The respective profiles of the same total plasma protein N-glycan standard as recorded by HILIC-UHPLC-FLD, xCGE-LIF and MALDI-TOF-MS. (A) Chromatogram as obtained by HILIC-UHPLC-FLD after 2-aminobenzamide labeling. (B) Electropherogram as obtained by xCGE-LIF after APTS labeling. (C) Mass spectrum as obtained by MALDI-TOF-MS after ethyl esterification, with species assigned as [M+Na]⁺. Signals of all recordings have been annotated to the best of knowledge, making use of the detections across the methods as well as established literature on biochemical pathways and plasma/serum N-glycosylation. The display of linkage has been restricted to the N-acetylneuraminic acids (sialic acids), which was principally acquired by MALDI-TOF-MS. Branching differences (galactose arm, bisection, fucose position) were only distinguishable by HILIC-UHPLC-FLD and xCGE-LIF. For full assignments of the signals, see supplemental Tables S1–S3, as well as supplemental Fig.

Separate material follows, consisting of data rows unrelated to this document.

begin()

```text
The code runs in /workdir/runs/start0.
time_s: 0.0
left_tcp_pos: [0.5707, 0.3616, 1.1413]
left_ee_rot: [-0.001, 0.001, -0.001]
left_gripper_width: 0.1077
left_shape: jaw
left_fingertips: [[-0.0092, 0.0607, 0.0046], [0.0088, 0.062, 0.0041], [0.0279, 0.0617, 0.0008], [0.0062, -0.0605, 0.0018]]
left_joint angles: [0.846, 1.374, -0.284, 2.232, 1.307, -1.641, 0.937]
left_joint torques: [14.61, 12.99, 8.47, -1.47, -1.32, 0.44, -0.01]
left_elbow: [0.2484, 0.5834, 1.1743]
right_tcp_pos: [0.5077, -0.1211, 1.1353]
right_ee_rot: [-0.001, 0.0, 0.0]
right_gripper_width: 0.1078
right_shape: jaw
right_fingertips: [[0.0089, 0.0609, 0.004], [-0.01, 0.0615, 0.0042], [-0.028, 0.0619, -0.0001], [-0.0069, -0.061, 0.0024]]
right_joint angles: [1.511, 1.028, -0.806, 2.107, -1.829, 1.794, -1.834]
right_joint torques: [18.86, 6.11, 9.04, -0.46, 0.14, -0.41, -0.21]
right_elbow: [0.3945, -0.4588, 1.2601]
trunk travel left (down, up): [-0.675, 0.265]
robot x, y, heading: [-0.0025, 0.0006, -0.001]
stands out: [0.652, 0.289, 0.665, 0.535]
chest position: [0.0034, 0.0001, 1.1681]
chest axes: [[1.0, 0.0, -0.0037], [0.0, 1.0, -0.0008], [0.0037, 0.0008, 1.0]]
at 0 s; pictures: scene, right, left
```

S1.

Fig. 2.

Heat map visualizing the Pearson correlation between signals from MALDI-TOF-MS, HILIC-UHPLC-FLD (participant 2) and xCGE-LIF. (A) HILIC-UHPLC-FLD (horizontal) with MALDI-TOF-MS (vertical). (B) xCGE-LIF (horizontal) with MALDI-TOF-MS (vertical). (C) HILIC-UHPLC-FLD (horizontal) with xCGE-LIF (vertical). Signal correlations were calculated on clinical data, and represent similarity of behavior with biological phenotypes such as pregnancy and RA as well as technical variation. Crosses (X) indicate correlations significant below a p value of 1·10⁻⁵, whereas dots (.) indicate correlation below a p value of 0.05. For similar heat maps between non-MS methods and derived traits see supplemental Figs. S4–S6. H = hexose, N = N-acetylhexosamine, F = deoxyhexose (fucose), L = (lactonized) α2,3-linked N-acetylneuraminic acid, and E = (ethyl esterified) α2,6-linked N-acetylneuraminic acid.

Fig. 3.

Comparability of HILIC-UHPLC-FLD (participant 2) (left), xCGE-LIF (middle), and MALDI-TOF-MS (right) for the detection of clinical characteristics of pregnancy, RA and RA disease activity. (A) Comparability of single glycan signals (% area) with pregnancy (preconception = pc, third trimester of pregnancy = tm3, 26+ weeks postpartum = pp3), and RA (healthy = white, RA = gray). (B) Comparability of derived glycosylation traits with pregnancy and RA. (C) Derived trait differences detected uniquely by a single method with pregnancy and RA. (D) Association of derived glycosylation traits with RA disease activity (DAS28(3)-CRP). For a legend of the derived traits see supplemental Table S6.